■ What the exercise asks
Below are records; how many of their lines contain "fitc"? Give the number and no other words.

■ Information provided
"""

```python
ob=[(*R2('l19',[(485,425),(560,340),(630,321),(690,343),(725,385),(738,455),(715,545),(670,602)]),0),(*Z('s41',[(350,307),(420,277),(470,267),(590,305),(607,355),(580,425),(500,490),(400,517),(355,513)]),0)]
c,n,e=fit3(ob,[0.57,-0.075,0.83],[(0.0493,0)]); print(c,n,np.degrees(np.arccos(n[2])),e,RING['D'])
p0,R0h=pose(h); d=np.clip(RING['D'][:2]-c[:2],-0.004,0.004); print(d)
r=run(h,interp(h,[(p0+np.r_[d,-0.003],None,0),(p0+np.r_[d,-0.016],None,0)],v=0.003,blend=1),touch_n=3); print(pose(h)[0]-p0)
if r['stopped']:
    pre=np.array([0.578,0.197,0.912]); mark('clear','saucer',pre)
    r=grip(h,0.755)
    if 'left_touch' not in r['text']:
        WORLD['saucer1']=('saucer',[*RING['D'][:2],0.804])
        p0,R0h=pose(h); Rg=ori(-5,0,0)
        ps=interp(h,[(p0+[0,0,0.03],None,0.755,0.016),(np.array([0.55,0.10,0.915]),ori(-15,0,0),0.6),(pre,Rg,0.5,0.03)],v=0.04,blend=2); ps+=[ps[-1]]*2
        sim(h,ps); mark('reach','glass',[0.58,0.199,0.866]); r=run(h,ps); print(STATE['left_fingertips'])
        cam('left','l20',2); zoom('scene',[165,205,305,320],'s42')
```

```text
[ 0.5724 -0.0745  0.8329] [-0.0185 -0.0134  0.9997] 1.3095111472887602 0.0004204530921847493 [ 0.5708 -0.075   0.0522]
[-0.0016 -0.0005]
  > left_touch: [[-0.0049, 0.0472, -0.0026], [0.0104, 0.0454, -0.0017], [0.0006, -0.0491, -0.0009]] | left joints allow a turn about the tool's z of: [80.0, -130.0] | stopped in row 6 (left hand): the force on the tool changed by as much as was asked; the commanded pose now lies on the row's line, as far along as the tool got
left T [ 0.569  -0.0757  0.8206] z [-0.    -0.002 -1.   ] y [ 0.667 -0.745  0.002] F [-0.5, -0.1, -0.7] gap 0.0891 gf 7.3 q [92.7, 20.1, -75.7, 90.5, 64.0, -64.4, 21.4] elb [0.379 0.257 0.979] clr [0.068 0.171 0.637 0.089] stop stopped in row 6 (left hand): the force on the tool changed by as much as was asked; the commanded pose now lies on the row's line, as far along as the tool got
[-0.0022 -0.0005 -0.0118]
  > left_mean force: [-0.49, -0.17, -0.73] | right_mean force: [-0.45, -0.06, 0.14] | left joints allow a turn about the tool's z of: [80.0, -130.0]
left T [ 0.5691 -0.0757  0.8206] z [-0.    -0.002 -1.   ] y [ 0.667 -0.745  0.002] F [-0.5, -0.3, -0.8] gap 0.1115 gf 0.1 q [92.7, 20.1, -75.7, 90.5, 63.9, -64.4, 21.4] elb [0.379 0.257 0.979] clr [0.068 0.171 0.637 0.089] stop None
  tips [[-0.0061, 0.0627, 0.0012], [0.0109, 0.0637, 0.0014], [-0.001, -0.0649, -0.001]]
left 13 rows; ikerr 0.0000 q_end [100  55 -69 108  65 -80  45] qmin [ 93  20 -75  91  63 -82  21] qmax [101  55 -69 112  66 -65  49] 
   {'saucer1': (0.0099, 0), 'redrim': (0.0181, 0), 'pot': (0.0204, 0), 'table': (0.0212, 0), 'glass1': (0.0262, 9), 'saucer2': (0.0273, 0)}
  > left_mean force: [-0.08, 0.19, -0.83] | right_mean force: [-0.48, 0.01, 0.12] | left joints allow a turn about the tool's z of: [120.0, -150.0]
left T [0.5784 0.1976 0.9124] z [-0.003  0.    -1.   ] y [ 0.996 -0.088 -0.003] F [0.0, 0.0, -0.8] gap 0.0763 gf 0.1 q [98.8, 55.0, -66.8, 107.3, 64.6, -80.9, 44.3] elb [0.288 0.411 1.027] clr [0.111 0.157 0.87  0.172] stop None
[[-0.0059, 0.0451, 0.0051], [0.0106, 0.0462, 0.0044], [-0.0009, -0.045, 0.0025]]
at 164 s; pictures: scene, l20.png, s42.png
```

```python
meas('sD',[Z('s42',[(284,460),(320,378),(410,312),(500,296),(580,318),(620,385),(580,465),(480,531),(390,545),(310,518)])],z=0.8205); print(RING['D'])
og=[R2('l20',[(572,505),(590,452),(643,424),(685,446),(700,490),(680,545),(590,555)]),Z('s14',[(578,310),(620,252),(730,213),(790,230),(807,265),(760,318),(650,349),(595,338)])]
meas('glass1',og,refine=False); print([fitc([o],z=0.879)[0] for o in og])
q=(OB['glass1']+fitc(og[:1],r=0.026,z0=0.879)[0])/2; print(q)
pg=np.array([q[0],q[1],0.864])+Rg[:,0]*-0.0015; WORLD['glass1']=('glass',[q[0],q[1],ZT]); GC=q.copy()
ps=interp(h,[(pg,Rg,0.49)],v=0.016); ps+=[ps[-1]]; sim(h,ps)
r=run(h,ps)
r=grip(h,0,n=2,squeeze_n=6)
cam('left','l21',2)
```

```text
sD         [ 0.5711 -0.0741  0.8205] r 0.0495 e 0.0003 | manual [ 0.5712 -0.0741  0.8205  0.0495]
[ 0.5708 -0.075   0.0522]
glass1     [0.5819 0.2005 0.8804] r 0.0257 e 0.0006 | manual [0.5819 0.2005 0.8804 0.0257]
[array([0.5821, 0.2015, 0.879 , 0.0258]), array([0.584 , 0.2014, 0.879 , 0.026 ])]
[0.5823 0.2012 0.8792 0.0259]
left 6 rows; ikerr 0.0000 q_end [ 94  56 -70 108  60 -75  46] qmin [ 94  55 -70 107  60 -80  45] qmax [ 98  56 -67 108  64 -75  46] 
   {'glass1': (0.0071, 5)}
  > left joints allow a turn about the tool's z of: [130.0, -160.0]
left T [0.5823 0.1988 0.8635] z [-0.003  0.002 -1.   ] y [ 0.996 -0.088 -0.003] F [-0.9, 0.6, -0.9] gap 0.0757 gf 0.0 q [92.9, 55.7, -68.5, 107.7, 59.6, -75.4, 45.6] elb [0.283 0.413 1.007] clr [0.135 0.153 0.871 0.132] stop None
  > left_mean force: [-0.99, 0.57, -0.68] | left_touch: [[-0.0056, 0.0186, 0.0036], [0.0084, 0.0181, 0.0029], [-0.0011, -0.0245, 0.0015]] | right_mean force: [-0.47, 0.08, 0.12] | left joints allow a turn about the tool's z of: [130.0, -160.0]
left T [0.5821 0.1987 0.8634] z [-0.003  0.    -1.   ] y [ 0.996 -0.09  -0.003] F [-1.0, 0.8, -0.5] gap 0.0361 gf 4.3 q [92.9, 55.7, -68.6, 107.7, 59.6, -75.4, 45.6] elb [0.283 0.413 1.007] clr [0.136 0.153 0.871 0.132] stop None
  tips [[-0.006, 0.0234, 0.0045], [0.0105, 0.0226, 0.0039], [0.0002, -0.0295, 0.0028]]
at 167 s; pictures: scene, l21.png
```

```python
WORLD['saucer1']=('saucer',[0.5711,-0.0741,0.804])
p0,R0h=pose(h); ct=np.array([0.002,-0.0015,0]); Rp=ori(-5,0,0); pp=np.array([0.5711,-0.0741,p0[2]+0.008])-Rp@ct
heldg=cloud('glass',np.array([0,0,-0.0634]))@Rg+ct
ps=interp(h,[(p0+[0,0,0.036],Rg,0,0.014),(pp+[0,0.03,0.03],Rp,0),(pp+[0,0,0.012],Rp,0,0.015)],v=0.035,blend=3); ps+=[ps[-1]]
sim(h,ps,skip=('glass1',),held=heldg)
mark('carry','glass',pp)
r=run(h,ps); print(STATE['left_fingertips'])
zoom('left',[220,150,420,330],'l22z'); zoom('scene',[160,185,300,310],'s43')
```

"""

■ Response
2